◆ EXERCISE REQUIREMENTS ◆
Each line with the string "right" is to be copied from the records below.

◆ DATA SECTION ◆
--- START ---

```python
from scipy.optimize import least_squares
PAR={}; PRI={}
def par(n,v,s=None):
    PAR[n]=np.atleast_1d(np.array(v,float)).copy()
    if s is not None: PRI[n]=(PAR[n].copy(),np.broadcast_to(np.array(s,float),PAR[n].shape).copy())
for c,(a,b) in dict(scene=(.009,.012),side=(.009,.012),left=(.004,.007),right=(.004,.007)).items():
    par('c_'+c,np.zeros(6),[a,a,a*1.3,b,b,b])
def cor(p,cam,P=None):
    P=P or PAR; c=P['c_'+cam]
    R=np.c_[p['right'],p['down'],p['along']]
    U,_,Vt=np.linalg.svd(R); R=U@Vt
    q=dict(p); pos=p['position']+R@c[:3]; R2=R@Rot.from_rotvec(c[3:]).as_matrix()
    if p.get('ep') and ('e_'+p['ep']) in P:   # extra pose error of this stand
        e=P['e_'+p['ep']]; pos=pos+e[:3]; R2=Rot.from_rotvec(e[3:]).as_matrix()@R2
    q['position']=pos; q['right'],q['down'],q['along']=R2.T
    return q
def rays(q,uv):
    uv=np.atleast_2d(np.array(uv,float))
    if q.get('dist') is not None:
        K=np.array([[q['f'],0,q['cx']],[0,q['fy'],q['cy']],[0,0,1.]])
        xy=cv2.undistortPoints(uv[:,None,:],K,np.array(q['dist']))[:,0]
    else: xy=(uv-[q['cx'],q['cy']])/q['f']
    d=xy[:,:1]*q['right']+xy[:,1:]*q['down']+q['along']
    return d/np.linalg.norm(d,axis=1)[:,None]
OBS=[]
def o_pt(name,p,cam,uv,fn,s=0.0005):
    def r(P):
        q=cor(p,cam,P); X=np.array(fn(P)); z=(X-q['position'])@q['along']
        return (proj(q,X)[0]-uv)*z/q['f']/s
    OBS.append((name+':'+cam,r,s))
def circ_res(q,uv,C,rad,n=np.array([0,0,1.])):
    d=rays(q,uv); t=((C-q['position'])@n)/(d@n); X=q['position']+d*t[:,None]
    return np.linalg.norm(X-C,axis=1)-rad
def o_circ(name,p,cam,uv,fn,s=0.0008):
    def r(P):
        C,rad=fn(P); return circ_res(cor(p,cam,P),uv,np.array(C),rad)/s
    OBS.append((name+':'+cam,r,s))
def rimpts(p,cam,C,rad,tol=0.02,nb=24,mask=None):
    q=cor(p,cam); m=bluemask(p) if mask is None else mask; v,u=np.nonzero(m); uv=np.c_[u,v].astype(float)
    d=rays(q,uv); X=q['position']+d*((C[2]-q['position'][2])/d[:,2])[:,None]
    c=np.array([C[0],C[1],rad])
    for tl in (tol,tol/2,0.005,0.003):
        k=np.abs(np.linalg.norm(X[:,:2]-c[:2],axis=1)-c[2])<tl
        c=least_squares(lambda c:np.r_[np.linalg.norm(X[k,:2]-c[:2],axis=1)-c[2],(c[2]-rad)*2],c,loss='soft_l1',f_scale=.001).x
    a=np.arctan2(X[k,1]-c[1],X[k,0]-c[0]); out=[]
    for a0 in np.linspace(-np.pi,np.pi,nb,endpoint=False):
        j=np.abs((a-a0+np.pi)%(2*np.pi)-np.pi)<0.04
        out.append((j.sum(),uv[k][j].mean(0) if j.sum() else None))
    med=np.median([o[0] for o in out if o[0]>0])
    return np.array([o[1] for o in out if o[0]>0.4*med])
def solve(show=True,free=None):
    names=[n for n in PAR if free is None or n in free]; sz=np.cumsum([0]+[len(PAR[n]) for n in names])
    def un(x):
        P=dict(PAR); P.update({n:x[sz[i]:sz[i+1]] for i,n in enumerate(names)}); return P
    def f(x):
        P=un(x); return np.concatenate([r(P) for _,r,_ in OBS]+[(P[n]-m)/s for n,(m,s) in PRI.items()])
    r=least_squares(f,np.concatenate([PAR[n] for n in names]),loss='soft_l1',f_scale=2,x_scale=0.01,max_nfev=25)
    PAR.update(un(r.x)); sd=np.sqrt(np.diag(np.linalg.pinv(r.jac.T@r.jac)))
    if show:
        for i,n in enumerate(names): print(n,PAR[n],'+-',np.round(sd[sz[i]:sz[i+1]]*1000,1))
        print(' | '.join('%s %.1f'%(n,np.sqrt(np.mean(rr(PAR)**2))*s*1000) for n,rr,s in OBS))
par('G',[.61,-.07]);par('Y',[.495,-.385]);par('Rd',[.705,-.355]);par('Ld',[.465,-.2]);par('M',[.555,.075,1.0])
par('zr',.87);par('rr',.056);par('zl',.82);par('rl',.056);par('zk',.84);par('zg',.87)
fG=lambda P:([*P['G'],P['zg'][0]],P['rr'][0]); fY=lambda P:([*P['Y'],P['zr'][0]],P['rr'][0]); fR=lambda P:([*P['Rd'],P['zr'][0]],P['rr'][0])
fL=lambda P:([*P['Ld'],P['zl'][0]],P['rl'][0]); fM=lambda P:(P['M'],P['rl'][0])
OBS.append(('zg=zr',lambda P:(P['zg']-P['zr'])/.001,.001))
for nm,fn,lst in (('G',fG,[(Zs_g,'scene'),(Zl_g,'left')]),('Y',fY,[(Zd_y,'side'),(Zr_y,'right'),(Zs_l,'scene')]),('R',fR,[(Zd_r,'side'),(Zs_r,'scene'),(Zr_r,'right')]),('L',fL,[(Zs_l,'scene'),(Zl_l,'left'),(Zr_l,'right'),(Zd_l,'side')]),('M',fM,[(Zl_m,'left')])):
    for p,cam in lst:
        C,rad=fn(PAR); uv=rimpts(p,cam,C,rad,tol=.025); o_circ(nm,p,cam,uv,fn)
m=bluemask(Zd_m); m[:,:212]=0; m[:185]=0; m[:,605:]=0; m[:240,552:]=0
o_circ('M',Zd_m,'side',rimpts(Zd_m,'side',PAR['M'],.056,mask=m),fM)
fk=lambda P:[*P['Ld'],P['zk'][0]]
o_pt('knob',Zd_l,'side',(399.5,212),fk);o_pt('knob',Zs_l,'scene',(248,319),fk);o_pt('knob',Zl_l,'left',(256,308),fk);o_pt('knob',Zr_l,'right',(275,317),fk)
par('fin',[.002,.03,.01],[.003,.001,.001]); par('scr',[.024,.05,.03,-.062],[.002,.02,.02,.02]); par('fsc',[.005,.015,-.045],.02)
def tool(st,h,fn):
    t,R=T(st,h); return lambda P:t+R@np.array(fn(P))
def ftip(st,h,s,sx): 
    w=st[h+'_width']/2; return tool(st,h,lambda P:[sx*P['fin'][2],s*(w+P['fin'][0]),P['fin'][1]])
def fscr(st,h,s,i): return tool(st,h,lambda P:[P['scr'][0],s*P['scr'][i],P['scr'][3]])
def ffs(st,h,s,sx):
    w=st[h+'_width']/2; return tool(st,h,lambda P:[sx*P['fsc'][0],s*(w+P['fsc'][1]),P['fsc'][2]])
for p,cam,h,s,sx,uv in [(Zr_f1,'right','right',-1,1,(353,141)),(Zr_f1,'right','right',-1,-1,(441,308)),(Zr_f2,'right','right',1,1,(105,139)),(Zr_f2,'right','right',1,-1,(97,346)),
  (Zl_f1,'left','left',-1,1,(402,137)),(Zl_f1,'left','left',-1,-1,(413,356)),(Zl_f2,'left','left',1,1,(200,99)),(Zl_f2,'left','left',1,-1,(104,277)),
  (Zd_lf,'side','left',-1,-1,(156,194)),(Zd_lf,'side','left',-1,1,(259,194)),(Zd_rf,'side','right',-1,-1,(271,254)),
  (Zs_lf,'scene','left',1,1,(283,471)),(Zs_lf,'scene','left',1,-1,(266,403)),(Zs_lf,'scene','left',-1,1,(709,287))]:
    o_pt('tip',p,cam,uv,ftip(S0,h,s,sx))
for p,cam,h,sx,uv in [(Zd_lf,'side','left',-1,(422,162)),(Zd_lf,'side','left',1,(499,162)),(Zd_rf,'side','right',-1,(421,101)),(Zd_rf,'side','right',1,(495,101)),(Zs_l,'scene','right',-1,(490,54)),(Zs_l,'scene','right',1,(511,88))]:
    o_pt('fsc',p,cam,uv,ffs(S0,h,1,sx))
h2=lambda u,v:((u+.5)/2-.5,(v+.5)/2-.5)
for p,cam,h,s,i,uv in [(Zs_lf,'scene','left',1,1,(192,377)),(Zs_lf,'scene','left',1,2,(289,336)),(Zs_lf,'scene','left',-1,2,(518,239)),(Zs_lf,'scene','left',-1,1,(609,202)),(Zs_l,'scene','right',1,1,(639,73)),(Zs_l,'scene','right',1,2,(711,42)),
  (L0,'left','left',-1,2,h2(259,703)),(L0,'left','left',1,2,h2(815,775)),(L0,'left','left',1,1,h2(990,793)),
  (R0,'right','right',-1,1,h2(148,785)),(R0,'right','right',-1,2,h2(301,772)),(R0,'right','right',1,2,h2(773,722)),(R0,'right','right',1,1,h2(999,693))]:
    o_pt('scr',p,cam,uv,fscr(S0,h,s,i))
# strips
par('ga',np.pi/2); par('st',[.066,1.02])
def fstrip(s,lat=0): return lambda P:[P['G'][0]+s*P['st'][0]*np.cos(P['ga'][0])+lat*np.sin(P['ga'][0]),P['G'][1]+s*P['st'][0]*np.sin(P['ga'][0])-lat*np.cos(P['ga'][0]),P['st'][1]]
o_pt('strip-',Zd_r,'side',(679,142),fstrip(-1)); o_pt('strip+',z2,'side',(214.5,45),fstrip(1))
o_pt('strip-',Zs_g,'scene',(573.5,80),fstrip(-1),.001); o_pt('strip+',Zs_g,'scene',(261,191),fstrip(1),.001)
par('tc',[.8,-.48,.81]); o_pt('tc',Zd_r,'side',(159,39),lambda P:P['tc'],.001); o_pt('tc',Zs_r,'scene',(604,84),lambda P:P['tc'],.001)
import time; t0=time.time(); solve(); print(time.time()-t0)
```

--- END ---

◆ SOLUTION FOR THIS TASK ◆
for c,(a,b) in dict(scene=(.009,.012),side=(.009,.012),left=(.004,.007),right=(.004,.007)).items():
    R=np.c_[p['right'],p['down'],p['along']]
    q['position']=pos; q['right'],q['down'],q['along']=R2.T
    d=xy[:,:1]*q['right']+xy[:,1:]*q['down']+q['along']
for nm,fn,lst in (('G',fG,[(Zs_g,'scene'),(Zl_g,'left')]),('Y',fY,[(Zd_y,'side'),(Zr_y,'right'),(Zs_l,'scene')]),('R',fR,[(Zd_r,'side'),(Zs_r,'scene'),(Zr_r,'right')]),('L',fL,[(Zs_l,'scene'),(Zl_l,'left'),(Zr_l,'right'),(Zd_l,'side')]),('M',fM,[(Zl_m,'left')])):
o_pt('knob',Zd_l,'side',(399.5,212),fk);o_pt('knob',Zs_l,'scene',(248,319),fk);o_pt('knob',Zl_l,'left',(256,308),fk);o_pt('knob',Zr_l,'right',(275,317),fk)
for p,cam,h,s,sx,uv in [(Zr_f1,'right','right',-1,1,(353,141)),(Zr_f1,'right','right',-1,-1,(441,308)),(Zr_f2,'right','right',1,1,(105,139)),(Zr_f2,'right','right',1,-1,(97,346)),
  (Zd_lf,'side','left',-1,-1,(156,194)),(Zd_lf,'side','left',-1,1,(259,194)),(Zd_rf,'side','right',-1,-1,(271,254)),
for p,cam,h,sx,uv in [(Zd_lf,'side','left',-1,(422,162)),(Zd_lf,'side','left',1,(499,162)),(Zd_rf,'side','right',-1,(421,101)),(Zd_rf,'side','right',1,(495,101)),(Zs_l,'scene','right',-1,(490,54)),(Zs_l,'scene','right',1,(511,88))]:
for p,cam,h,s,i,uv in [(Zs_lf,'scene','left',1,1,(192,377)),(Zs_lf,'scene','left',1,2,(289,336)),(Zs_lf,'scene','left',-1,2,(518,239)),(Zs_lf,'scene','left',-1,1,(609,202)),(Zs_l,'scene','right',1,1,(639,73)),(Zs_l,'scene','right',1,2,(711,42)),
  (R0,'right','right',-1,1,h2(148,785)),(R0,'right','right',-1,2,h2(301,772)),(R0,'right','right',1,2,h2(773,722)),(R0,'right','right',1,1,h2(999,693))]:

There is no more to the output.